Уже вскорости он полушутя-полусердито жаловался Немировичу, что молодежь слегка перепугана его мейнингенской дотошностью и говорит, что это не театр, а какой-то (!) университет. Но Мейерхольду, как и многим дамам — Савицкой, Андреевой, Лилиной, Самаровой, даже Книппер (ее интимные отношения с Немировичем ни для кого не были тайной), — как раз эта дотошность пришлась по вкусу. Они старательно, даже с увлечением (иногда, правда, немного показным) внимали урокам своего ментора.
Немирович без разговоров уступил верховенство Станиславскому. Писал ему: «Мое с Вами «слияние» тем особенно ценно, что в Вас я вижу качества художника
Когда пришло время (в конце августа) снова переселяться в Москву, был устроен торжественный ужин, на котором снова выступил Станиславский. Однако идеал идеалом, а проза прозой. Именно здесь, в Пушкине, Мейерхольду выпало впервые познать и зависть, и ревность, и обиду, и смирение — и всё это в куда большем объеме, чем в привычных ему семейных дрязгах. Познать, но не изжить в себе ни одно из этих чувств. В данном случае все началось с роли, коронной роли в новом театре, которую он уверенно надеялся получить.
А теперь вернемся к репертуару. Репертуар этот — наглядный пример, как непросто давалось двум смелым зачинателям осуществление их голубой мечты. Прежде всего бросается в глаза, что он подобран и торопливо, и не слишком продуманно. Хотя логика в его подборе все же проглядывает. Какую-то часть репертуара заполняют спектакли, или уже сыгранные в «Обществе» Станиславского, или заведомо продуманные им. Первый и, увы, самый одиозный пример — «Самоуправцы». Господи, до чего же она неуместна в этом списке — эта безвкусная, топорная, насквозь пошлая пьеса! Вряд ли ее можно было исправить хорошим исполнением — разве что малую малость. При этом она хулигански рифмуется со словами Немировича о его преднастроениях: «Мы были только протестантами против всего напыщенного, противоестественного, театрального, против заученной штампованной традиции». Пьеса Писемского обещала по этой части много всякой всячины… Кстати, Мейерхольд играл в ней второстепенную роль дворецкого.
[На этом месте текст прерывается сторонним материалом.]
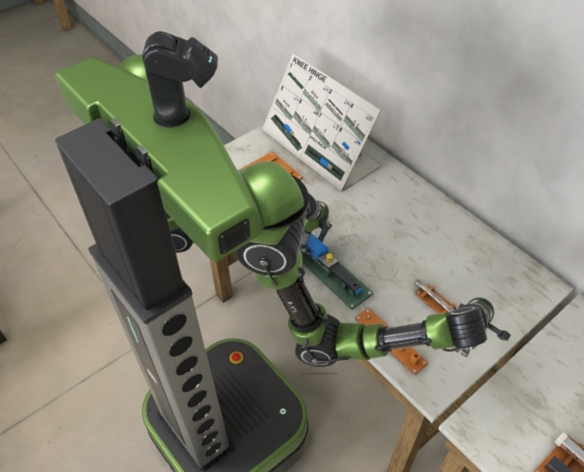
Еще одним спектаклем, уже поставленным Станиславским в своем «Обществе», был «Потонувший колокол» — одно из лучших трагических произведений Гауптмана, эпическая сказка. Сам Станиславский играл мастера Генриха, его возлюбленную, фею Раутенделейн, играла Мария Андреева. Эта пьеса как бы открывала цикл одной из самых постоянных тем драматурга: трагическую несовместимость свободного творчества с повседневной — и по-своему привлекательной — мещанской стихией.
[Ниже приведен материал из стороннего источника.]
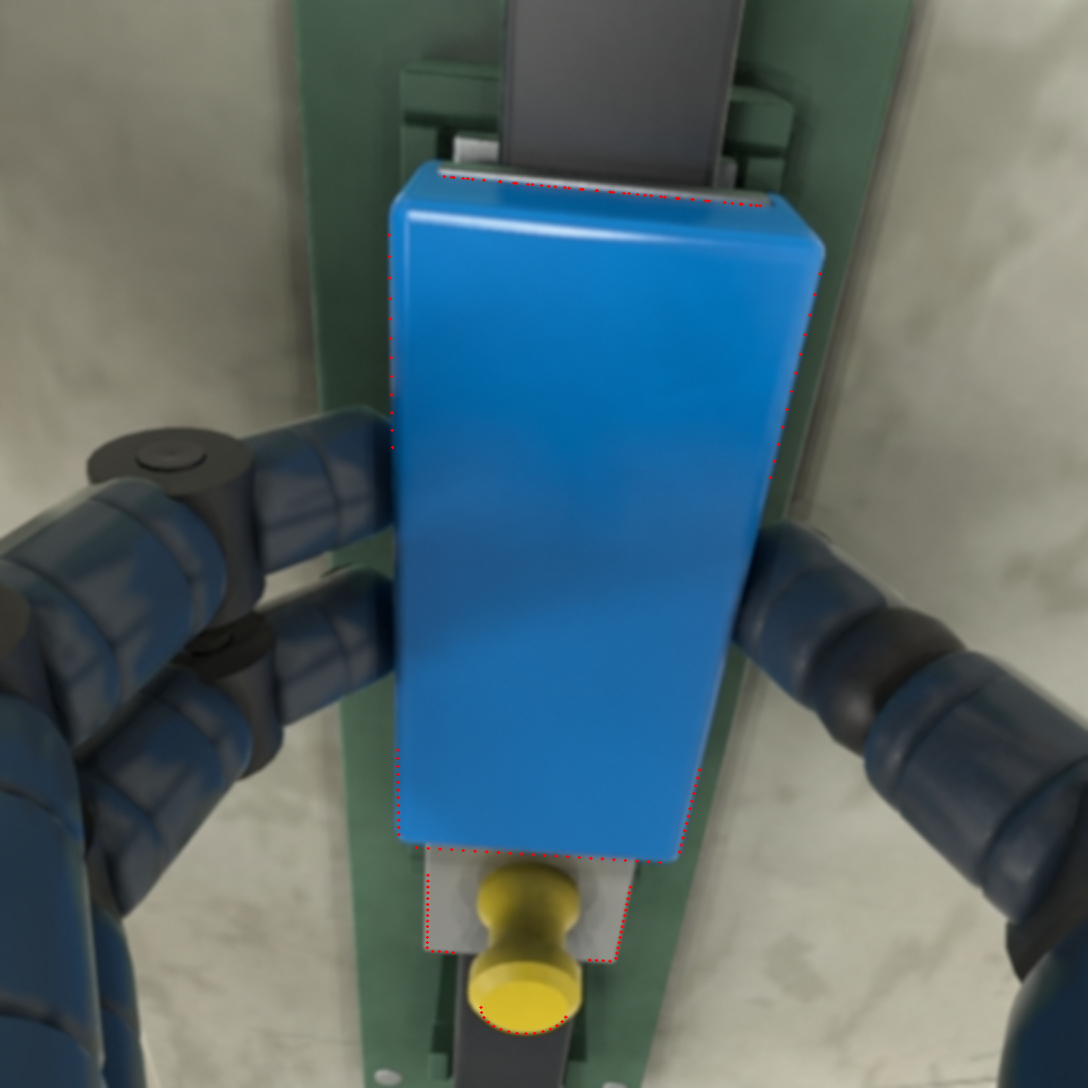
Обидно, что не состоялась тогда «Бесприданница» — едва ли не лучшая (во всяком случае, самая передовая) из пьес Островского, в которой внятно улавливаются интонации ибсеновской драматургии. Обидно — тем более что Станиславский любил эту пьесу, ставил ее, играл в ней Паратова. Правда, разгадать ее не вполне привычную интонацию не так просто, и, похоже, он сам не сумел этого сделать.
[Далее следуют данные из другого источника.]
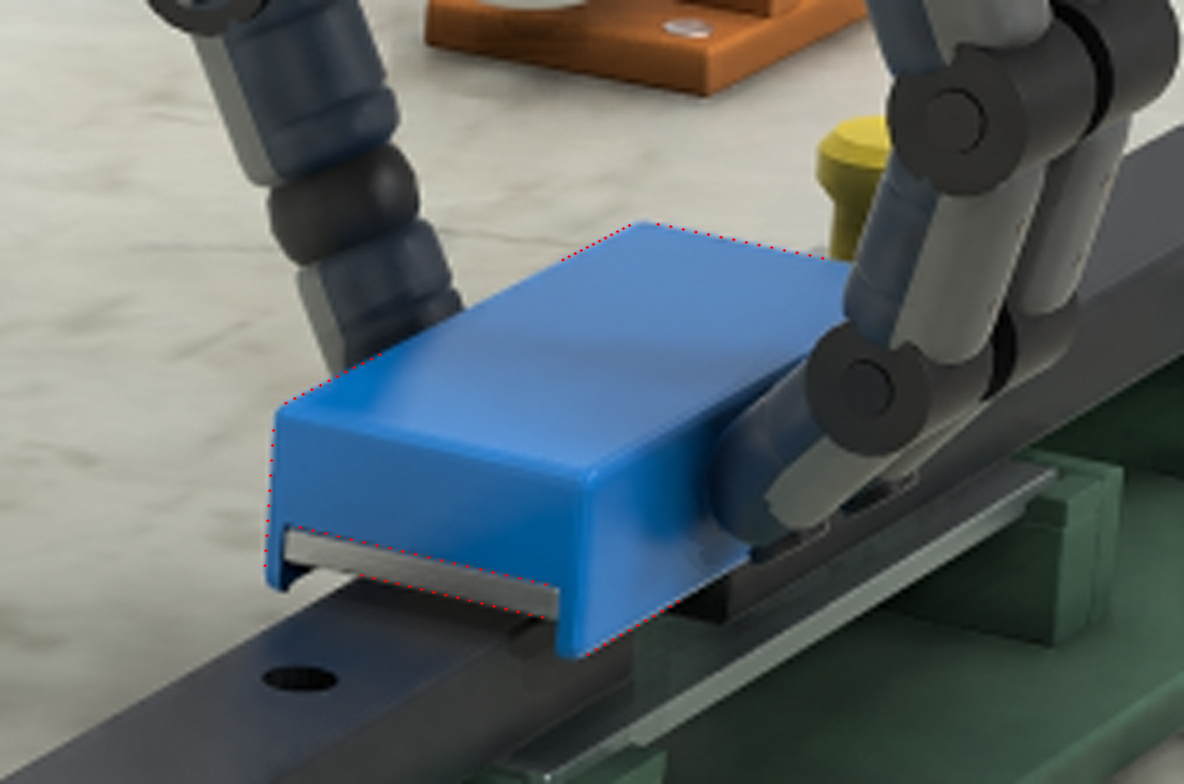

«Поздняя любовь» — неплохая, но очень заурядная пьеса. Как, пожалуй, и «Трактирщица». Первая успеха на сцене не имела и прошла за сезон всего два раза, вторая была намного интереснее и прошла пять раз.
«Гедда Габлер» возникла уже под занавес сезона. Поставил ее Немирович, питавший слабость к Ибсену. Он старательно объяснил пьесу актерам, но они — даже самые прекрасные — не поняли ее до конца, как ни старались. Тем не менее Станиславский (он играл Левборга), по единодушному мнению критиков, создал сильную и яркую роль — суперодаренного, неотразимого… слабака и неудачника. В целом же мощный подтекст драмы оказался неощутим в спектакле — подробно обытовленный сюжет обволок его, заслонил. В какой-то момент между постановщиком и Мейерхольдом разыгрался острый спор — первый из многих. Поводом послужила реплика Станиславского: «После этой пьесы все светские дамы будут носить платье и прическу, как у М. Ф.» (Мария Федоровна Андреева играла заглавную роль).
Мейерхольд шутку не оценил: «Ведь Ибсен бичует условия современной общественной жизни, способствующие появлению женщин, подобных Гедде. Если присутствующие на представлении не ужаснутся, а напротив, станут подражать ей, не поблагодарит нас за это Ибсен. Он пишет не для того, чтобы развращать массу, он не пишет также, оставаясь равнодушным к отрицательным явлениям общества. Вы знаете, что Ибсен более, чем кто-либо другой, может считаться не только глашатаем гуманности, но и носителем идеала гражданственности».